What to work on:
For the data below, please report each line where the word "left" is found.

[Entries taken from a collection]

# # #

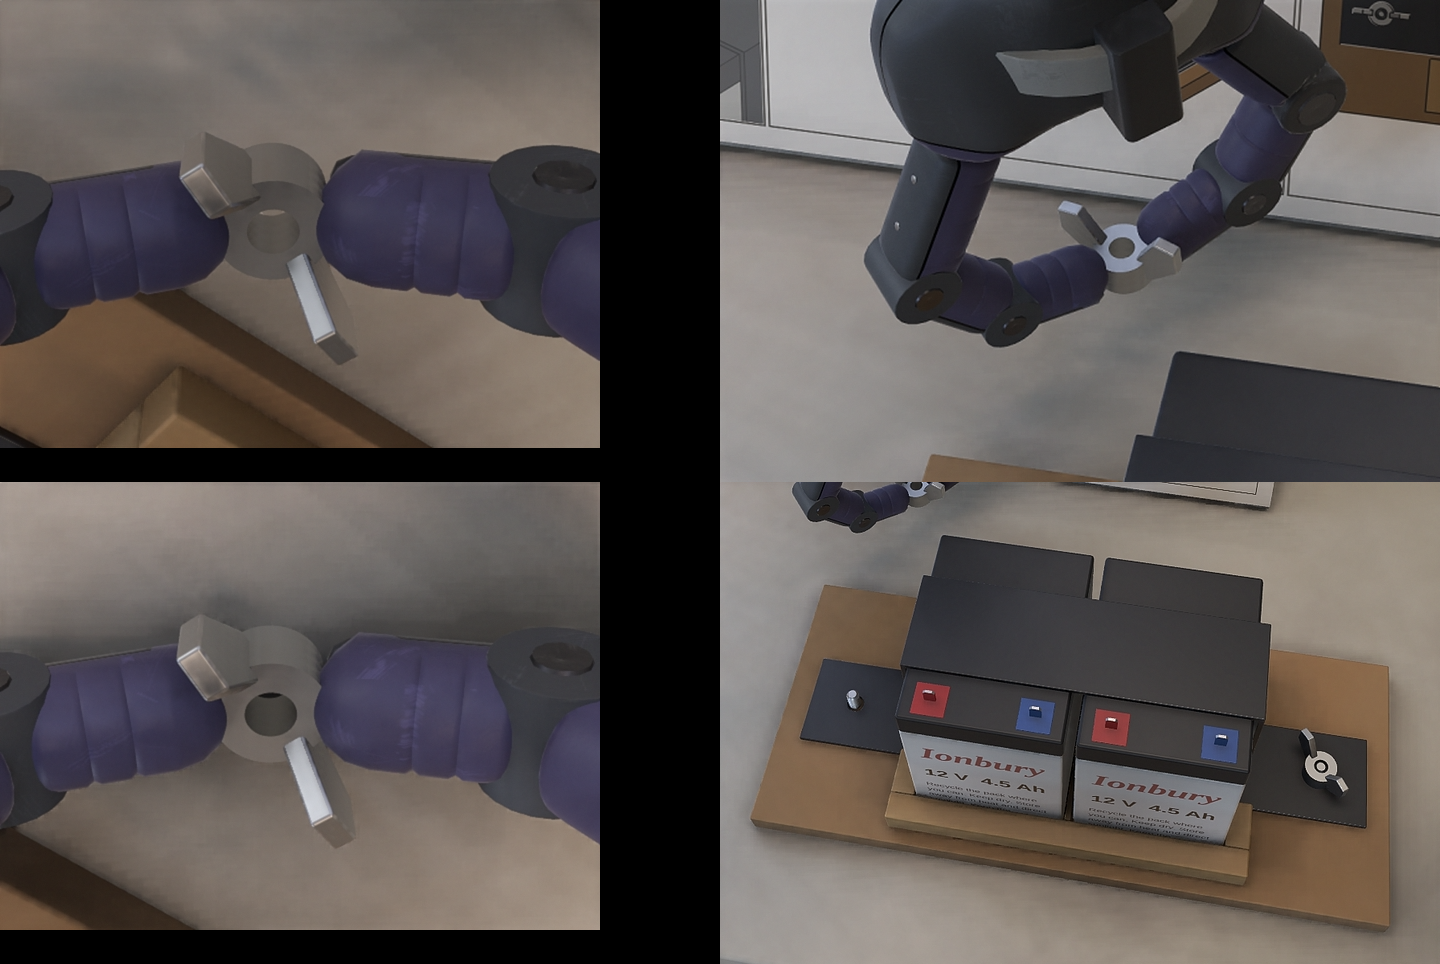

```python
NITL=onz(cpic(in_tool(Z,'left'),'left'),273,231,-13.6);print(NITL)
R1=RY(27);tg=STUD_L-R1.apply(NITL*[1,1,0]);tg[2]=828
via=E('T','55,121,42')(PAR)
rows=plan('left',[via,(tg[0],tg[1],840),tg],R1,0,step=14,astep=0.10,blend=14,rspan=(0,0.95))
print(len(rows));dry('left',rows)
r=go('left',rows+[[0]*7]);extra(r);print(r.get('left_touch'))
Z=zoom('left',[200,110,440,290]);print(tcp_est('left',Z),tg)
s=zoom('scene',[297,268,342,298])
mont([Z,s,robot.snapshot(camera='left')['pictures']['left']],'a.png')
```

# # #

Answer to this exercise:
NITL=onz(cpic(in_tool(Z,'left'),'left'),273,231,-13.6);print(NITL)
rows=plan('left',[via,(tg[0],tg[1],840),tg],R1,0,step=14,astep=0.10,blend=14,rspan=(0,0.95))
print(len(rows));dry('left',rows)
r=go('left',rows+[[0]*7]);extra(r);print(r.get('left_touch'))
Z=zoom('left',[200,110,440,290]);print(tcp_est('left',Z),tg)
mont([Z,s,robot.snapshot(camera='left')['pictures']['left']],'a.png')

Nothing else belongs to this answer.